Norimberga, ultimo atto
Il 2 settembre 1945 si chiudeva il sipario sull’ ultimo atto: la resa del Giappone.
In realtà, il fatto che aveva posto fine alla Seconda Guerra Mindiale era stato scritto due mesi e mezzo prima ma il mondo intero chiedeva ancora giustizia per tutti gli orrori commessi nei confronti del popolo ebraico come anche di altre etnie.
La ferocia del Nazismo non poteva essere lasciata impunita.
Al contempo, occorreva segnare una linea di demarcazione nella politica internazionale tra il recente passato e quelli che sarebbero divenuti gli scenari futuri: occorreva che venissero creati degli efficaci strumenti di prevenzione e di contrasto di fronte a qualsiasi altro e eventuale tentativo di sterminio e pulizia etnica.
Questa vergognosa pagina di storia, purtroppo c’ era stata ma non si sarebbe mai più dovuto ripetere.
Una serie di premesse ideologiche più che sufficienti per far emergere forte e chiara l’esigenza di istituire un tribunale internazionale: il suo atto di nascita era stato sancito tra Gran Bretagna, Stati Uniti e Unione Sovietica nell’incontro di Londra dell’8 agosto 1945. I Tre grandi avevano sottoscritto uno statuto cui successivamente avrebbero aderito ben 19 paesi facenti parte di tutti i continenti.
Come sede fu scelta la città di Norimberga, soprattutto perché era l’unico centro abitato della Germania risparmiato in parte dai bombardamenti, pertanto poteva offrire strutture agibili e adatte ad ospitare quel tipo di evento.
Ma vi furono anche delle forti motivazioni simboliche, dato che nella seconda città della Baviera si erano tenuti i riti ufficiali del regime hitleriano e sempre qui erano state emanate le leggi discriminatorie verso gli ebrei e le razze “inferiori”.
Si arrivò così al 20 novembre 1945, giorno di apertura del Processo di Norimberga il quale mise alla sbarra ventidue tra i più alti gerarchi nazisti, come Hermann Göring, il numero due della Germania nazista e ideatore della Gestapo (la potente polizia segreta del regime); Joachim von Ribbentrop, ministro degli esteri e ideatore dell’omonimo patto con l’URSS per spartirsi l’Europa centro-orientale; Julius Streicher, l’ insegnante elementare, autore della spietata propaganda antiebraica.
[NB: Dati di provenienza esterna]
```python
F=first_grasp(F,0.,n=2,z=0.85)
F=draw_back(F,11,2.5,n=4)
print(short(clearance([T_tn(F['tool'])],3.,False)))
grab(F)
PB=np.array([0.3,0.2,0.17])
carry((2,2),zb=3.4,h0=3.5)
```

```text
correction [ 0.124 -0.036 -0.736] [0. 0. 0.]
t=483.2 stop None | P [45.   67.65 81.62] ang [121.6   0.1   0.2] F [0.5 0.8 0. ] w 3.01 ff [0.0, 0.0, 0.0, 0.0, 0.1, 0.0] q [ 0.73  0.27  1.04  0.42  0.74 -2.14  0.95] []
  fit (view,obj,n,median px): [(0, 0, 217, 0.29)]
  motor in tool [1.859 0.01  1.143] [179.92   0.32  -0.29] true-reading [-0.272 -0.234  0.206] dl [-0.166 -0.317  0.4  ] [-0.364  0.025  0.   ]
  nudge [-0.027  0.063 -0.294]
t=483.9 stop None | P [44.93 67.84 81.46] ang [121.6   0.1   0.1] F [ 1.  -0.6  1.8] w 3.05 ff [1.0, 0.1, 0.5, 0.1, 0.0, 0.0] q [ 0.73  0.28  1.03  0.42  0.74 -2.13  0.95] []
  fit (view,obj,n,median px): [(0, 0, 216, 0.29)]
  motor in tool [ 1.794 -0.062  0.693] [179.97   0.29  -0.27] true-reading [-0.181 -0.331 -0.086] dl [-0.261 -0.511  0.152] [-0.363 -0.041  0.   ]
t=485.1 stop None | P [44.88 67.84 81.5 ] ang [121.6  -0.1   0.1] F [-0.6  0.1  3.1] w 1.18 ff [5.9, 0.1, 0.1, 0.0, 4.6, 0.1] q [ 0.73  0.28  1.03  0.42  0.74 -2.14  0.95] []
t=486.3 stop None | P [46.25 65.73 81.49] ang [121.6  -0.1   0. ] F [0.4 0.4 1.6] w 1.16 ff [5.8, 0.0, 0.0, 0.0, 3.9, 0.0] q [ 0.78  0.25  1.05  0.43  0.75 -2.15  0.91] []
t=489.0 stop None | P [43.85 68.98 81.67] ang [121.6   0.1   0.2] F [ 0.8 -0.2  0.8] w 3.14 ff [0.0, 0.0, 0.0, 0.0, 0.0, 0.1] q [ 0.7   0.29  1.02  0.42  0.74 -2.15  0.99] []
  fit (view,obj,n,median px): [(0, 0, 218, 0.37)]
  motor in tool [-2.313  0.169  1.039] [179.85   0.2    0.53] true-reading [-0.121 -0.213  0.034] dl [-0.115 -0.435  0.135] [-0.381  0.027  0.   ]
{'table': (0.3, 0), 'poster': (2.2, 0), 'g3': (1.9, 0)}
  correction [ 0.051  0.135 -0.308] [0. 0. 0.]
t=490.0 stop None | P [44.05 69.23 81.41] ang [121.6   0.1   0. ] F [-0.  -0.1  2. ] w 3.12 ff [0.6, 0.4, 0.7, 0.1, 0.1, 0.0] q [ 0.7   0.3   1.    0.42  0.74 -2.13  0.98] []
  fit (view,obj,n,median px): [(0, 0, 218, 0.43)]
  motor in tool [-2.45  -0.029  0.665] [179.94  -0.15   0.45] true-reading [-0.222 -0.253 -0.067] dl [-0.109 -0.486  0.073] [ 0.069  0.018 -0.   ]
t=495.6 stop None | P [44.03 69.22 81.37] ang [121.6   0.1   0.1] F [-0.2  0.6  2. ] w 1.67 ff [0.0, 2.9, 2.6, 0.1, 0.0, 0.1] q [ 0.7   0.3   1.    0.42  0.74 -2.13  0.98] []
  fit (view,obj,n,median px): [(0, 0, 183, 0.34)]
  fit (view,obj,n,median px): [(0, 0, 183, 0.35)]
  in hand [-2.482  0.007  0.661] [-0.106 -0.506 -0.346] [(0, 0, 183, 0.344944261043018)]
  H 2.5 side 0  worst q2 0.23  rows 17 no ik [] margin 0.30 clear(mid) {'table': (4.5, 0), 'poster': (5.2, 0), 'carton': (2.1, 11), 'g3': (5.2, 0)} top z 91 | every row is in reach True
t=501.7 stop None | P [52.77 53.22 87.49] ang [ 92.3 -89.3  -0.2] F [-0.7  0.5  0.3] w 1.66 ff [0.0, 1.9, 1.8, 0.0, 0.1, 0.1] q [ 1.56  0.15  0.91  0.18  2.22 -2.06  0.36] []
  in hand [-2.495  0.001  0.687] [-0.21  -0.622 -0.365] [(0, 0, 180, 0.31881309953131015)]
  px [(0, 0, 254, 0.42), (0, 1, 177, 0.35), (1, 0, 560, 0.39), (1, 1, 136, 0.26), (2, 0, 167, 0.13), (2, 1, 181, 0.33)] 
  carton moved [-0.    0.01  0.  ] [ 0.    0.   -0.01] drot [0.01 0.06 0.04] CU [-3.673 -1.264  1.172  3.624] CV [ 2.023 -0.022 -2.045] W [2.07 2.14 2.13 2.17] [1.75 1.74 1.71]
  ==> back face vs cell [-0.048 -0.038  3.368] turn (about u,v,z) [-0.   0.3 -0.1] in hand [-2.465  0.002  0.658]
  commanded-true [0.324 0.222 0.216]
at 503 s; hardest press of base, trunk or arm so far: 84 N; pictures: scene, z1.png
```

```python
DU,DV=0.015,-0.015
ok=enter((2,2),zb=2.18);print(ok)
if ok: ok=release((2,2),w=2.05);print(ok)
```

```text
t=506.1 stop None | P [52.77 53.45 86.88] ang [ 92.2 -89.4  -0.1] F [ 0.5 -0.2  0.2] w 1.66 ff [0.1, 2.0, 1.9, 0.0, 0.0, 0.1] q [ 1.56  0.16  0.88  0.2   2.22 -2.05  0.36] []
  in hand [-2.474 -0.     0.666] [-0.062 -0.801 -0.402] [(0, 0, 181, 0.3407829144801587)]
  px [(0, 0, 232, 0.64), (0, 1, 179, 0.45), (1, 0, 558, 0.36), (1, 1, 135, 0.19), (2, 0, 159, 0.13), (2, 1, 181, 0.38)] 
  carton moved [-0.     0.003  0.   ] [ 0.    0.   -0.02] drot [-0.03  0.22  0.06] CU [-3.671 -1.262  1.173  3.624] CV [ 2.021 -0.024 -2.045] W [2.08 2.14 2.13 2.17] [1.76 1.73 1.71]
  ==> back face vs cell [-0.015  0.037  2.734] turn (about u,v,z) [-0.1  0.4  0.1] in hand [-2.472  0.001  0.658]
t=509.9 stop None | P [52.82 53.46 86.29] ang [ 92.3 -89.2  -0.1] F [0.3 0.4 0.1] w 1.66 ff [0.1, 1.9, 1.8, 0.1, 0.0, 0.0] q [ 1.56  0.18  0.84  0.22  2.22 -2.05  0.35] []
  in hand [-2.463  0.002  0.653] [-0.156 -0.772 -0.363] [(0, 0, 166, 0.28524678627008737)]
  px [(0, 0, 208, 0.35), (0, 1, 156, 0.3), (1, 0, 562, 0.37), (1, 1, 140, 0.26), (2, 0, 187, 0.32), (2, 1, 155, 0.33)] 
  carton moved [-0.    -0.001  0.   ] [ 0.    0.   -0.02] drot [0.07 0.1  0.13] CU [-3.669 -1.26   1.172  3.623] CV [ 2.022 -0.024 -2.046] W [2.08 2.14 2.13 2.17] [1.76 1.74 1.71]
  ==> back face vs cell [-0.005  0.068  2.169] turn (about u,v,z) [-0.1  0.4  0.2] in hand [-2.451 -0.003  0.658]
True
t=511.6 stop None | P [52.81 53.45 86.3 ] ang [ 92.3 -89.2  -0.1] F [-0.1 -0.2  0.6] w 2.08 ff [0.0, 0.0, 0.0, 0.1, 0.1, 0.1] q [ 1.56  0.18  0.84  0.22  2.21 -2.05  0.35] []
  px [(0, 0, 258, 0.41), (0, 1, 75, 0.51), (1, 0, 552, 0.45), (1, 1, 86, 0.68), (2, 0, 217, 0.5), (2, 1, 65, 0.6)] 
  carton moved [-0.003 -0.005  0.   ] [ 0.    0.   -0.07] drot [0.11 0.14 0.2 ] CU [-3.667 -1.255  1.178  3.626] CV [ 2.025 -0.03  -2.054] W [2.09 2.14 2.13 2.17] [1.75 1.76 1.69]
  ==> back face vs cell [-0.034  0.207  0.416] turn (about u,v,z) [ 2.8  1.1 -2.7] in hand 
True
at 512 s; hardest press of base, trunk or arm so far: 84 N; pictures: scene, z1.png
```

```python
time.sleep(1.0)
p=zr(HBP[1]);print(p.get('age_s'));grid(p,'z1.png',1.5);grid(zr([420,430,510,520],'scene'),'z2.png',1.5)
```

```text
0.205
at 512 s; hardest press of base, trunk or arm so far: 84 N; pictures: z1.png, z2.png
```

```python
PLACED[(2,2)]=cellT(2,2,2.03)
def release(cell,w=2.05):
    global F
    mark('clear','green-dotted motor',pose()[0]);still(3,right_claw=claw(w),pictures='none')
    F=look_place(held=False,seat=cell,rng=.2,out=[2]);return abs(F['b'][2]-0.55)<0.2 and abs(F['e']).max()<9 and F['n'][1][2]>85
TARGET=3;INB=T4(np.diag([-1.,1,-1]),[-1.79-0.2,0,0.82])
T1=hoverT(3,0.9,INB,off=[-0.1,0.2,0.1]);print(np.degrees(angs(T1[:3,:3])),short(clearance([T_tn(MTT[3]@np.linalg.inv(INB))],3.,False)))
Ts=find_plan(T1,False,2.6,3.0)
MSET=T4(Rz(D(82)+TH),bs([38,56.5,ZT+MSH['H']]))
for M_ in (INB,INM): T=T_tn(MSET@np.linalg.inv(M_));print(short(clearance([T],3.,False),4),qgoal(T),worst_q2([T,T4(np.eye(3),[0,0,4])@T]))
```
Ma all’appello non tutti furono presenti: mancarono figure di rilievo come Goebbels ed Himmler, i quali avevano preferito suicidarsi, emulando il Führer, come mancarono tutti quelli che fuggirono in Argentina, accolti dal regime peronista.
Quattro i capi d’accusa contestati agli imputati: «complotto», «crimini contro la pace», «crimini di guerra» e, per la prima volta nella storia, si parlò anche di «crimini contro l’umanità».
Dichiaratisi «non colpevoli», disconoscendo l’autorità del tribunale, gli imputati vennero sottoposti, nel corso del processo, a esami psichiatrici e psicologici (i risultati sono tutti stati resi noti negli ultimi anni), atti a indagarne la personalità e rispondere all’unanime quesito sull’incompatibilità tra il loro essere individui “sani di mente” e l’efferatezza dei crimini commessi.
Meno di un anno dopo, il 1° ottobre 1946, si arrivò al verdetto: 12 condanne a morte, tre ergastoli, due pene a 20 anni di carcere, una pena a 15 anni, una a 10 e 2 assoluzioni.
Nonostante sia stato criticato da numerosi giuristi e osservatori che ne hanno contestato il fatto che fosse stato organizzato dai vincitori del conflitto, il Processo di Norimberga ha segnato una svolta politica e culturale, introducendo nel lessico comune, oltre che giuridico, termini come “crimini di guerra“, “diritti umani” e “genocidio“ (neologismo che unisce il greco genos, razza o etnia, con il latino cidium, uccidere).
Si delineò in questo modo il Diritto Internazionale moderno, ciò che è attualmente alla base di importantissime istituzioni quali l’Organizzazione delle Nazioni Unite e il Tribunale Internazionale che si trova all’Aia.